*545In a family offense proceeding pursuant to Family Court Act article 8, the mother appeals from an order of the Family Court, Kings County (Hepner, J.), dated April 19, 2012, which, upon granting the father’s motion, made at the close of her case, to dismiss the petition based upon her failure to establish a prima facie case, dismissed the petition.
Ordered that the order is affirmed, with costs.
The allegations in a family offense proceeding must be “supported by a fair preponderance of the evidence” (Family Ct Act § 832; see Matter of Jarrett v Jarrett, 102 AD3d 695 [2013]; Matter of Scanziani v Hairston, 100 AD3d 1007 [2012]; Matter of Daoud v Daoud, 92 AD3d 878 [2012]; Matter of Mamantov v Mamantov, 86 AD3d 540, 541 [2011]). “In determining a motion to dismiss for failure to establish a prima facie case, the evidence must be accepted as true and given the benefit of every reasonable inference which may be drawn therefrom” (Matter of Mamantov v Mamantov, 86 AD3d at 541 [internal quotation marks omitted]; see CPLR 4401).
The Family Court correctly found that the mother failed to establish a prima facie case with respect to the family offenses of assault in the third degree (see Penal Law § 120.00), reckless endangerment in the second degree {see Penal Law § 120.20), and harassment in the second degree (see Penal Law § 240.26). As to the allegations of assault and reckless endangerment, the mother presented no evidence which would support a finding of physical injury (see Penal Law § 10.00 [9], [10]). As to the allegations of assault and harassment, the mother presented no evidence which would support a finding that the father had the requisite intent to commit these family offenses (see Penal Law §§ 120.00, 240.26).
The Family Court also correctly found that the mother failed to establish a prima facie case with respect to the family offenses of forcible touching (see Penal Law § 130.52) and sexual abuse in the third degree (see Penal Law § 130.55). The mother presented no direct evidence that the father touched the child “for the purpose of degrading or abusing” the child or “gratifying [his] sexual desire” (Penal Law § 130.52; see Penal Law §§ 130.00 [3]; 130.55; Matter of Christian E., 68 AD3d 1109, 1110 [2009]). Furthermore, although, in some instances, the element of intent may be inferred from the nature of the acts committed and the circumstances in which they occurred (see e.g. Matter of Lauryn H. [William A.], 73 AD3d 1175, 1177 [2010]), an intent to gratify sexual desire on the part of the *546father cannot be inferred from the totality of the circumstances here (see Matter of Jeshaun R. [Ean R.], 85 AD3d 798, 800 [2011]; Matter of Jelani B., 54 AD3d 1032, 1032-1033 [2008]; see also People v Guerra, 178 AD2d 434 [1991]; cf. Matter of Ibn Abdus S., 91 AD3d 428, 429-430 [2012]; Matter of Olivia YY., 209 AD2d 892 [1994]). Accordingly, the mother failed to establish that the father had the requisite intent to commit the family offenses of forcible touching (see Penal Law § 130.52) and sexual abuse in the third degree (see Penal Law § 130.55).

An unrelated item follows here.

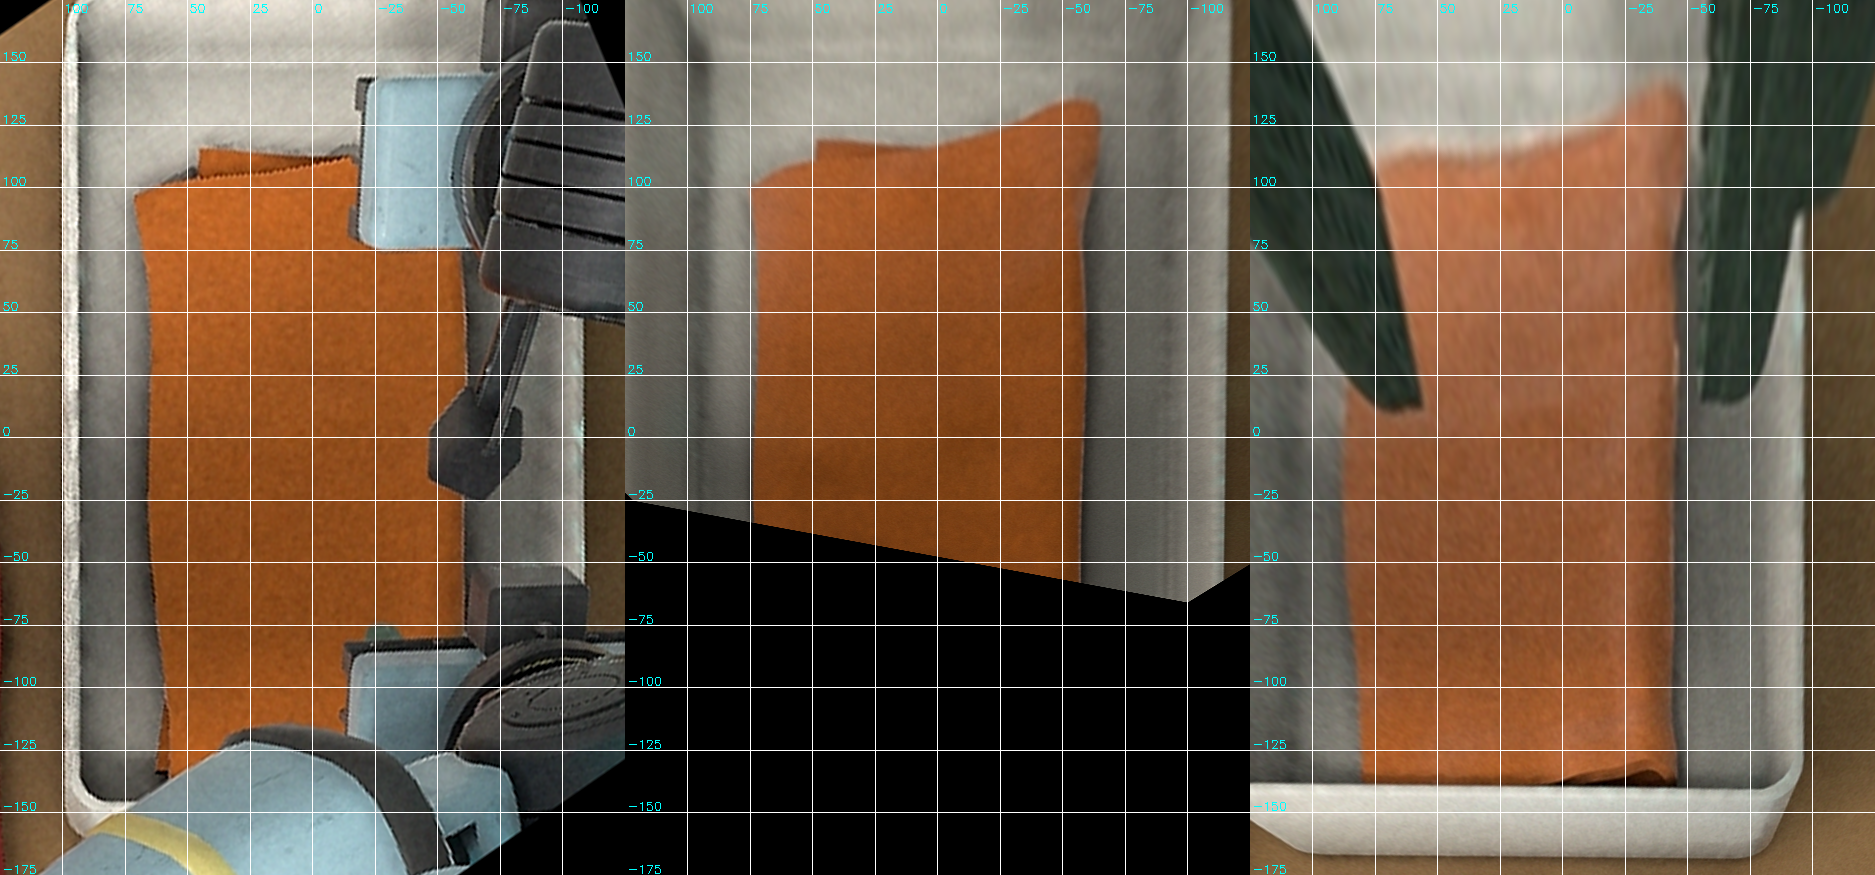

Contrary to the mother’s contention, the Family Court properly refused to permit her to admit hearsay testimony pursuant to Family Court Act § 1046 (a) (vi). That section, by its own terms, is limited to a “hearing under . . . article [10] and article ten-A” of the Family Court Act (Family Ct Act § 1046 [a]), and although the hearsay exception contained in Family Court Act § 1046 (a) (vi) has been applied in the context of custody proceedings commenced pursuant to Family Ct Act article 6 where the basis of the custody proceeding is founded on neglect or abuse such that the issues are “inextricably interwoven” (Matter of Nilda S. v Dawn K., 302 AD2d 237, 238 [2003]; see Matter of Linda P. v Thomas P., 240 AD2d 583, 584 [1997]; Matter of Le Favour v Koch, 124 AD2d 903, 906 [1986]), the Family Court properly refused to apply Family Court Act § 1046 (a) (vi) in this case (see Matter of Jarrett v Jarrett, 102 AD3d at 695; Matter of Daoud v Daoud, 92 AD3d at 878; Matter of Belinda YY. v Lee ZZ., 74 AD3d 1394, 1395 [2010]).

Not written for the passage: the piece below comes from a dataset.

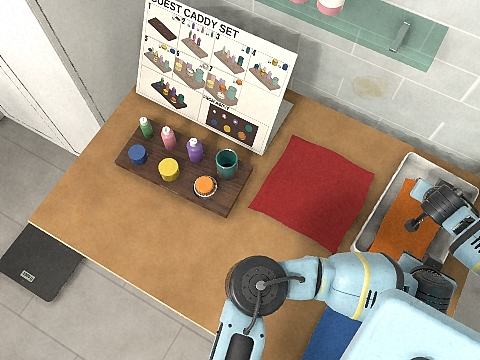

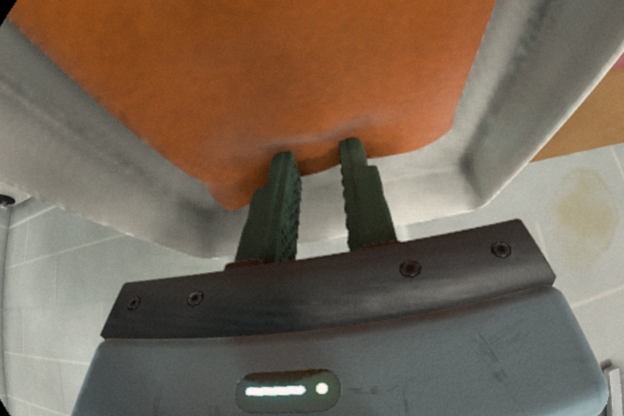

The mother’s remaining contentions are without merit (see CPLR 4508 [a] [3]; Feldsberg v Nitschke, 49 NY2d 636, 643 [1980]; Cheathem v Ostrow, 100 AD3d 819 [2012]; Dank v Sears Holding Mgt. Corp., 93 AD3d 627, 628 [2012]; see generally Lightman v Flaum, 97 NY2d 128, 133 [2001], cert denied 535 US 1096 [2002]). Rivera, J.P., Roman, Miller and Hinds-Radix, JJ., concur.